À medida que os programas de rastreamento de câncer de pulmão ganham impulso em todo o mundo, uma das questões mais desafiadoras para os serviços é como gerenciar achados incidentais, aquelas áreas suspeitas descobertas fora da região-alvo do exame. Embora a maioria desses achados se revele benigna, a patologia ocorre com frequência suficiente para justificar investigação. O problema é que muitos serviços não dispõem de um sistema robusto para alertar médicos solicitantes e garantir que os pacientes recebam o acompanhamento adequado.

Dados do Estudo: 26.400 Participantes em Três Rodadas

Os pesquisadores analisaram achados incidentais significativos não relacionados ao câncer de pulmão em 26.400 pessoas ao longo de três rodadas de rastreamento por LDCT, com acompanhamento de um ano. Os resultados revelaram que achados de câncer fora do pulmão ocorreram em 6,8% dos participantes, e 13% desses apresentaram múltiplos cânceres.

Participantes com achados incidentais significativos tiveram um risco absoluto maior de receber diagnóstico de câncer extrapulmonar dentro de um ano: 16 por 1.000 participantes. Os indivíduos com achados incidentais tendiam a ser ligeiramente mais velhos (62 vs. 61 anos) e tinham maior probabilidade de histórico de doença relacionada ao tabagismo (69% vs. 66%).

Contexto: Por Que os Achados Incidentais Importam

Os achados incidentais são inerentes a qualquer programa de rastreamento por imagem, mas ganham especial relevância no contexto da LDCT para câncer de pulmão. Os participantes elegíveis para esse rastreamento são tipicamente tabagistas pesados ou ex-tabagistas, uma população com risco elevado para múltiplos tipos de câncer, não apenas o pulmonar. A integração de IA aos programas de rastreamento pulmonar pode ajudar a sistematizar a detecção e o acompanhamento desses achados.

O estudo também destaca que 23% das mortes no NLST foram causadas por cânceres fora do pulmão, reforçando que ignorar achados incidentais representa uma oportunidade perdida significativa. Um programa de rastreamento que consiga gerenciar esses achados de forma eficaz agregaria valor muito além da detecção precoce do câncer de pulmão.

Impacto na Prática Clínica: Protocolos de Acompanhamento

O estudo fornece evidência clara de que programas de rastreamento de câncer de pulmão precisam incluir protocolos formais para manejo de achados incidentais. Na prática, isso significa que o radiologista que interpreta o exame deve ter um caminho definido para comunicar achados extrapulmonares relevantes ao médico solicitante, e que o serviço precisa de mecanismos para rastrear se o paciente recebeu o acompanhamento recomendado.

Essa necessidade se conecta diretamente com o debate sobre comunicação de achados críticos. Estudos anteriores mostram que falhas na comunicação de achados incidentais são uma das principais fontes de risco médico-legal em radiologia. Um sistema estruturado, seja ele manual ou apoiado por ferramentas tecnológicas integradas ao fluxo de trabalho, é fundamental para garantir que nenhum achado clinicamente significativo seja perdido.

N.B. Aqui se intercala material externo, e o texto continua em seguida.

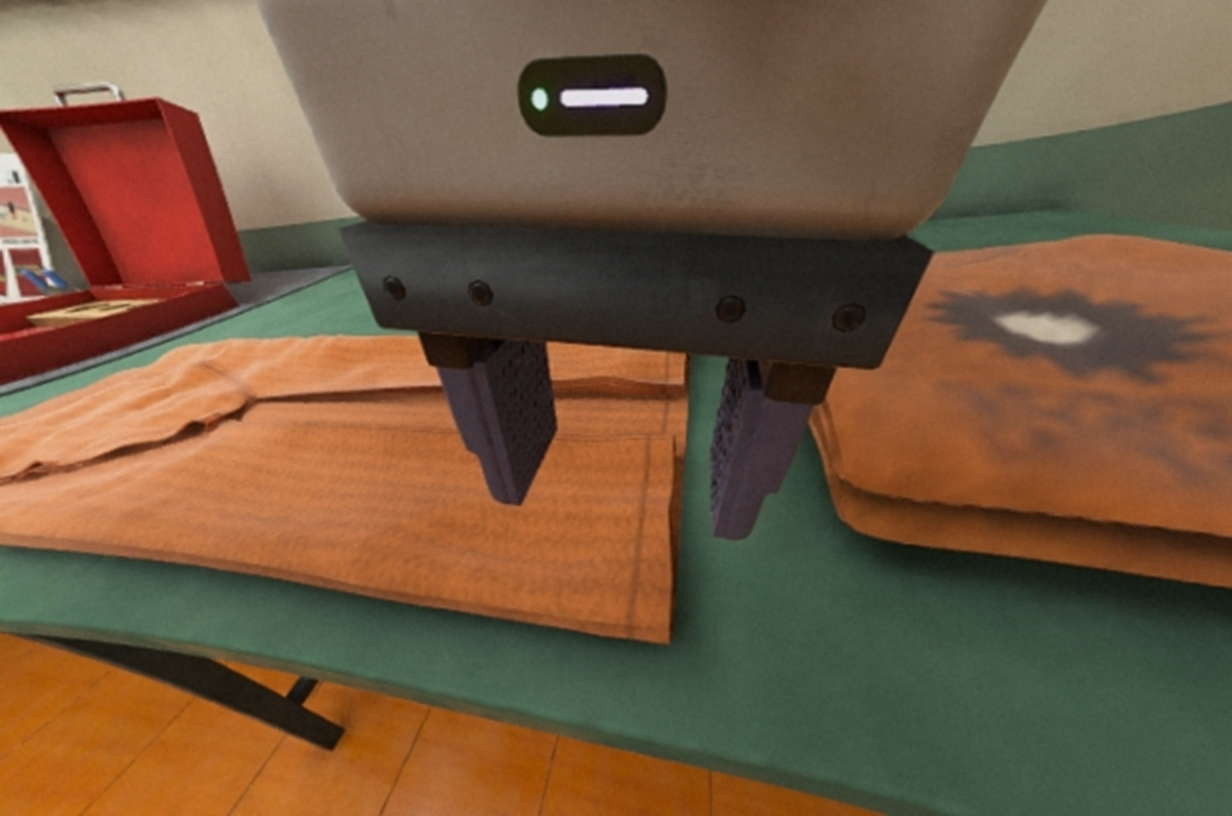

Relevância para o Cenário Brasileiro

No Brasil, programas de rastreamento de câncer de pulmão por LDCT ainda são incipientes, concentrados em poucos centros de referência. À medida que esses programas se expandirem, a experiência do NLST oferece lições valiosas. A taxa de 6,8% de achados de câncer extrapulmonar reforça que os serviços brasileiros que implementarem rastreamento precisam estar preparados não apenas para tratar achados pulmonares, mas para gerenciar toda a cascata diagnóstica que os achados incidentais desencadeiam.

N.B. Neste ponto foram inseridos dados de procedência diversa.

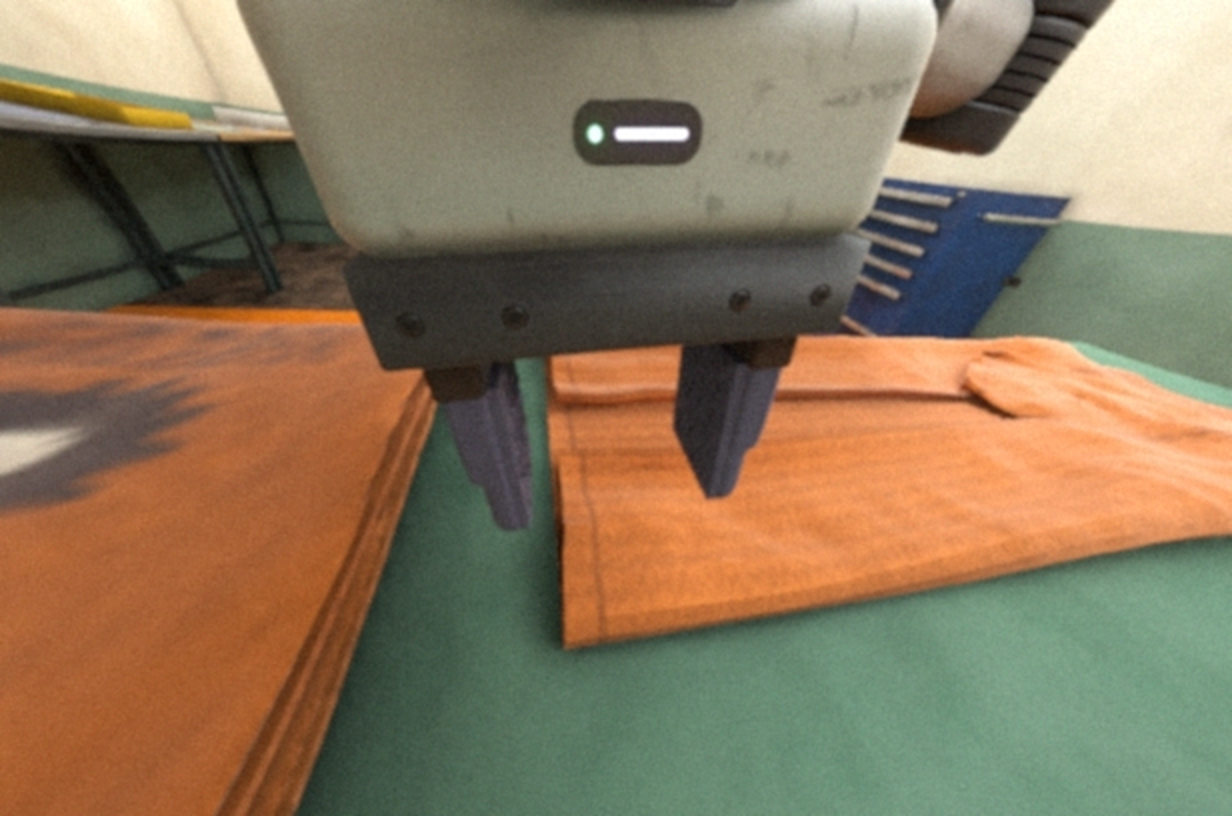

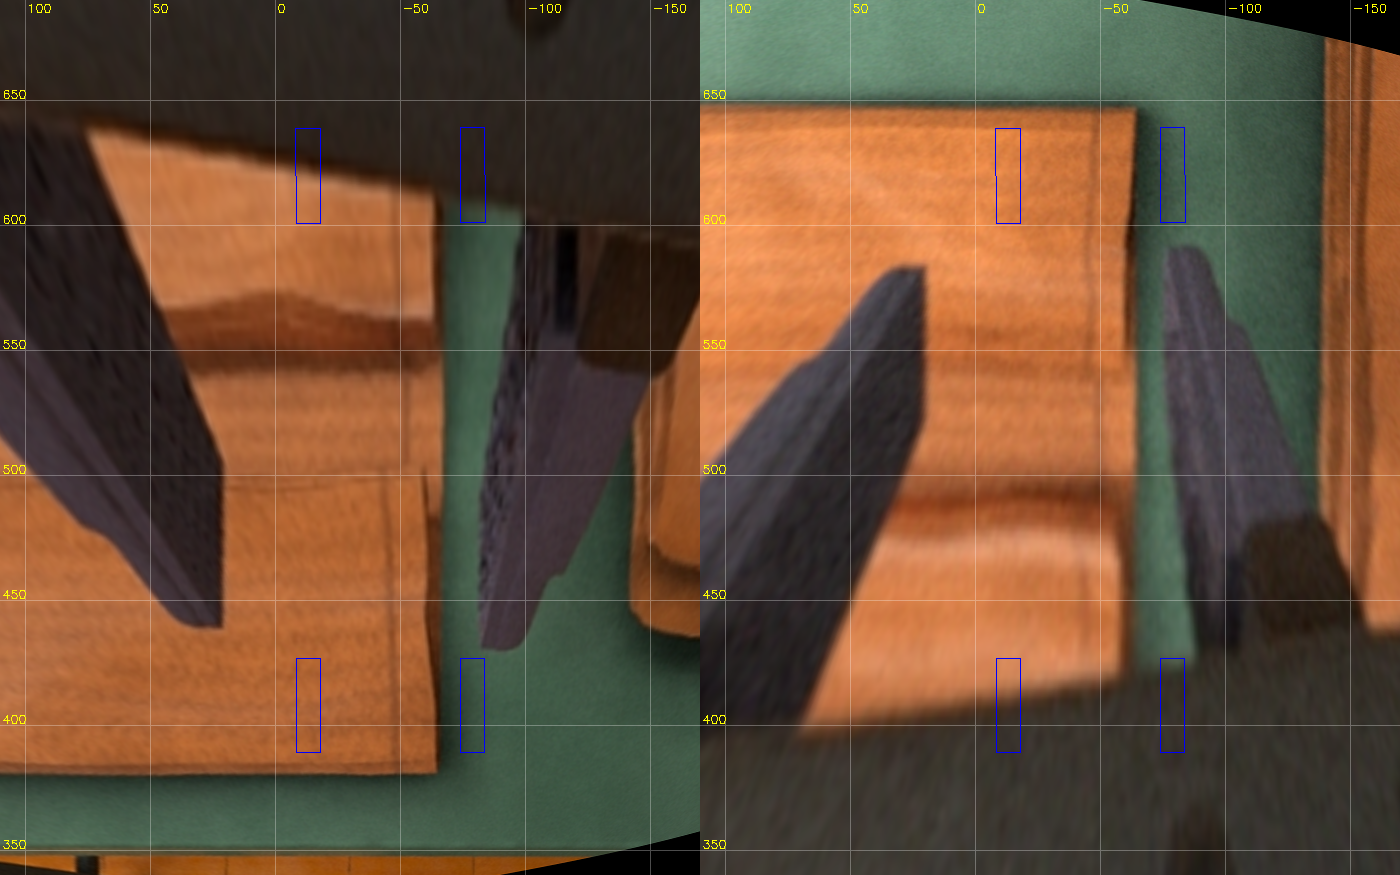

A telerradiologia e os sistemas de PACS avançados podem desempenhar papel crucial nesse cenário, permitindo que achados incidentais sejam rastreados e comunicados de forma sistemática, mesmo em unidades de saúde com recursos limitados.

Perspectivas Futuras

A pesquisa confirma que achados incidentais na LDCT de rastreamento são comuns e graves o suficiente para justificar investigação adicional. Os programas que conseguirem gerenciá-los de forma eficaz entregarão ainda mais valor aos pacientes do que o rastreamento pulmonar isolado. As limitações do estudo incluem que os dados provêm do NLST, realizado antes da adoção ampla de inteligência artificial para análise de imagens, e que os critérios de elegibilidade e seguimento podem diferir dos protocolos atuais.